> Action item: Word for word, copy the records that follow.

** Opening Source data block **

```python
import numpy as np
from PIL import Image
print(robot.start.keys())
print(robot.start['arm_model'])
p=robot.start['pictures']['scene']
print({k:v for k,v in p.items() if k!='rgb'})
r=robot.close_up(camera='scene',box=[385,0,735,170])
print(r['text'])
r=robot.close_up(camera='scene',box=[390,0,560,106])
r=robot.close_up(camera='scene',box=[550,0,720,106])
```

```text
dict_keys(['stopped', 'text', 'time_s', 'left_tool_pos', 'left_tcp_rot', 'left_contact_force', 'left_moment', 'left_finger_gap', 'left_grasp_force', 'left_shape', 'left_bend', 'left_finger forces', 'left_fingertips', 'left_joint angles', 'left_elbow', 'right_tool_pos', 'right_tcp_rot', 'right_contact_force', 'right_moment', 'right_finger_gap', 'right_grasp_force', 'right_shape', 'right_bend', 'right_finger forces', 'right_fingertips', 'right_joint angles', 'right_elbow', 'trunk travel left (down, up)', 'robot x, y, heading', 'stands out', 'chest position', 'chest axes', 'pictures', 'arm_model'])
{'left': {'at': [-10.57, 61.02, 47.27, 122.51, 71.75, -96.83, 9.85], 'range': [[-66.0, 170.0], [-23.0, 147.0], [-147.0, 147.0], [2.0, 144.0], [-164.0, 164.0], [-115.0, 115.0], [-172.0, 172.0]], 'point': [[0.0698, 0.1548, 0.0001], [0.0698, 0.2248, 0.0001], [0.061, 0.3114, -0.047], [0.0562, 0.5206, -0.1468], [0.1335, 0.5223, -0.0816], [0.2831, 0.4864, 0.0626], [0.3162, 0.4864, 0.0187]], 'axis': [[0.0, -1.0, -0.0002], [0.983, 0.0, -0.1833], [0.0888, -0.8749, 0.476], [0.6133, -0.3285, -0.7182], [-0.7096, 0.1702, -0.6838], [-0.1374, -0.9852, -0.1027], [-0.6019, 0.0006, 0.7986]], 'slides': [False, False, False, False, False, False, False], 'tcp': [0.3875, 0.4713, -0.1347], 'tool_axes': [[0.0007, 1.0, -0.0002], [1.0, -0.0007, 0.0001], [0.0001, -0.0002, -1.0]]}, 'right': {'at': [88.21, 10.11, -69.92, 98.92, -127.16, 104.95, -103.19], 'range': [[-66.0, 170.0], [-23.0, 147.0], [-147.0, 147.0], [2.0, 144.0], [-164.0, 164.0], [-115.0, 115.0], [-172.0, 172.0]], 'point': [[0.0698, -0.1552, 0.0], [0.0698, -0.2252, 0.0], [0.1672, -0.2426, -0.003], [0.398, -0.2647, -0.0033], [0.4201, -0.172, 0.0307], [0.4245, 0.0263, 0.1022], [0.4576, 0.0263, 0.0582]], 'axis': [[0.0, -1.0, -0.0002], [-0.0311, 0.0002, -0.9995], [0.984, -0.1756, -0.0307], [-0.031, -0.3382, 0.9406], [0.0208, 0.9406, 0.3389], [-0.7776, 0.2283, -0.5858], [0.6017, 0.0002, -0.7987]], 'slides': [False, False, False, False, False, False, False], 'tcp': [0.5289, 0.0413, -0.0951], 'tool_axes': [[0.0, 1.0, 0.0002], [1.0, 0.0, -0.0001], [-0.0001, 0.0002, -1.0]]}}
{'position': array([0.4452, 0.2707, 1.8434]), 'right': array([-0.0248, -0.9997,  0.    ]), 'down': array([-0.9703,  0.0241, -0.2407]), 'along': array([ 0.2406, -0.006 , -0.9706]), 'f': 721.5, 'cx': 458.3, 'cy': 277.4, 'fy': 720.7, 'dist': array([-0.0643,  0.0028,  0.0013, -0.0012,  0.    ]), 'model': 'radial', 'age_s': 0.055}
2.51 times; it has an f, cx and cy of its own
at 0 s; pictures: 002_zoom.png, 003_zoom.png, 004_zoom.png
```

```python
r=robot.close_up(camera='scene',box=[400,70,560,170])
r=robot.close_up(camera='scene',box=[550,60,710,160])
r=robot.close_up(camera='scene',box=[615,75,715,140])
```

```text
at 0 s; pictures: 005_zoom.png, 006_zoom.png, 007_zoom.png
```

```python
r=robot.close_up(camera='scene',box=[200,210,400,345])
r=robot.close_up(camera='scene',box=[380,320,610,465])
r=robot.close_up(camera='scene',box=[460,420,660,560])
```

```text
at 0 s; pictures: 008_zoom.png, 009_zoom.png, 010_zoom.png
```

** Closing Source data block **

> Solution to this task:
```python
import numpy as np
from PIL import Image
print(robot.start.keys())
print(robot.start['arm_model'])
p=robot.start['pictures']['scene']
print({k:v for k,v in p.items() if k!='rgb'})
r=robot.close_up(camera='scene',box=[385,0,735,170])
print(r['text'])
r=robot.close_up(camera='scene',box=[390,0,560,106])
r=robot.close_up(camera='scene',box=[550,0,720,106])
```

```text
dict_keys(['stopped', 'text', 'time_s', 'left_tool_pos', 'left_tcp_rot', 'left_contact_force', 'left_moment', 'left_finger_gap', 'left_grasp_force', 'left_shape', 'left_bend', 'left_finger forces', 'left_fingertips', 'left_joint angles', 'left_elbow', 'right_tool_pos', 'right_tcp_rot', 'right_contact_force', 'right_moment', 'right_finger_gap', 'right_grasp_force', 'right_shape', 'right_bend', 'right_finger forces', 'right_fingertips', 'right_joint angles', 'right_elbow', 'trunk travel left (down, up)', 'robot x, y, heading', 'stands out', 'chest position', 'chest axes', 'pictures', 'arm_model'])
{'left': {'at': [-10.57, 61.02, 47.27, 122.51, 71.75, -96.83, 9.85], 'range': [[-66.0, 170.0], [-23.0, 147.0], [-147.0, 147.0], [2.0, 144.0], [-164.0, 164.0], [-115.0, 115.0], [-172.0, 172.0]], 'point': [[0.0698, 0.1548, 0.0001], [0.0698, 0.2248, 0.0001], [0.061, 0.3114, -0.047], [0.0562, 0.5206, -0.1468], [0.1335, 0.5223, -0.0816], [0.2831, 0.4864, 0.0626], [0.3162, 0.4864, 0.0187]], 'axis': [[0.0, -1.0, -0.0002], [0.983, 0.0, -0.1833], [0.0888, -0.8749, 0.476], [0.6133, -0.3285, -0.7182], [-0.7096, 0.1702, -0.6838], [-0.1374, -0.9852, -0.1027], [-0.6019, 0.0006, 0.7986]], 'slides': [False, False, False, False, False, False, False], 'tcp': [0.3875, 0.4713, -0.1347], 'tool_axes': [[0.0007, 1.0, -0.0002], [1.0, -0.0007, 0.0001], [0.0001, -0.0002, -1.0]]}, 'right': {'at': [88.21, 10.11, -69.92, 98.92, -127.16, 104.95, -103.19], 'range': [[-66.0, 170.0], [-23.0, 147.0], [-147.0, 147.0], [2.0, 144.0], [-164.0, 164.0], [-115.0, 115.0], [-172.0, 172.0]], 'point': [[0.0698, -0.1552, 0.0], [0.0698, -0.2252, 0.0], [0.1672, -0.2426, -0.003], [0.398, -0.2647, -0.0033], [0.4201, -0.172, 0.0307], [0.4245, 0.0263, 0.1022], [0.4576, 0.0263, 0.0582]], 'axis': [[0.0, -1.0, -0.0002], [-0.0311, 0.0002, -0.9995], [0.984, -0.1756, -0.0307], [-0.031, -0.3382, 0.9406], [0.0208, 0.9406, 0.3389], [-0.7776, 0.2283, -0.5858], [0.6017, 0.0002, -0.7987]], 'slides': [False, False, False, False, False, False, False], 'tcp': [0.5289, 0.0413, -0.0951], 'tool_axes': [[0.0, 1.0, 0.0002], [1.0, 0.0, -0.0001], [-0.0001, 0.0002, -1.0]]}}
{'position': array([0.4452, 0.2707, 1.8434]), 'right': array([-0.0248, -0.9997,  0.    ]), 'down': array([-0.9703,  0.0241, -0.2407]), 'along': array([ 0.2406, -0.006 , -0.9706]), 'f': 721.5, 'cx': 458.3, 'cy': 277.4, 'fy': 720.7, 'dist': array([-0.0643,  0.0028,  0.0013, -0.0012,  0.    ]), 'model': 'radial', 'age_s': 0.055}
2.51 times; it has an f, cx and cy of its own
at 0 s; pictures: 002_zoom.png, 003_zoom.png, 004_zoom.png
```

```python
r=robot.close_up(camera='scene',box=[400,70,560,170])
r=robot.close_up(camera='scene',box=[550,60,710,160])
r=robot.close_up(camera='scene',box=[615,75,715,140])
```

```text
at 0 s; pictures: 005_zoom.png, 006_zoom.png, 007_zoom.png
```

```python
r=robot.close_up(camera='scene',box=[200,210,400,345])
r=robot.close_up(camera='scene',box=[380,320,610,465])
r=robot.close_up(camera='scene',box=[460,420,660,560])
```

```text
at 0 s; pictures: 008_zoom.png, 009_zoom.png, 010_zoom.png
```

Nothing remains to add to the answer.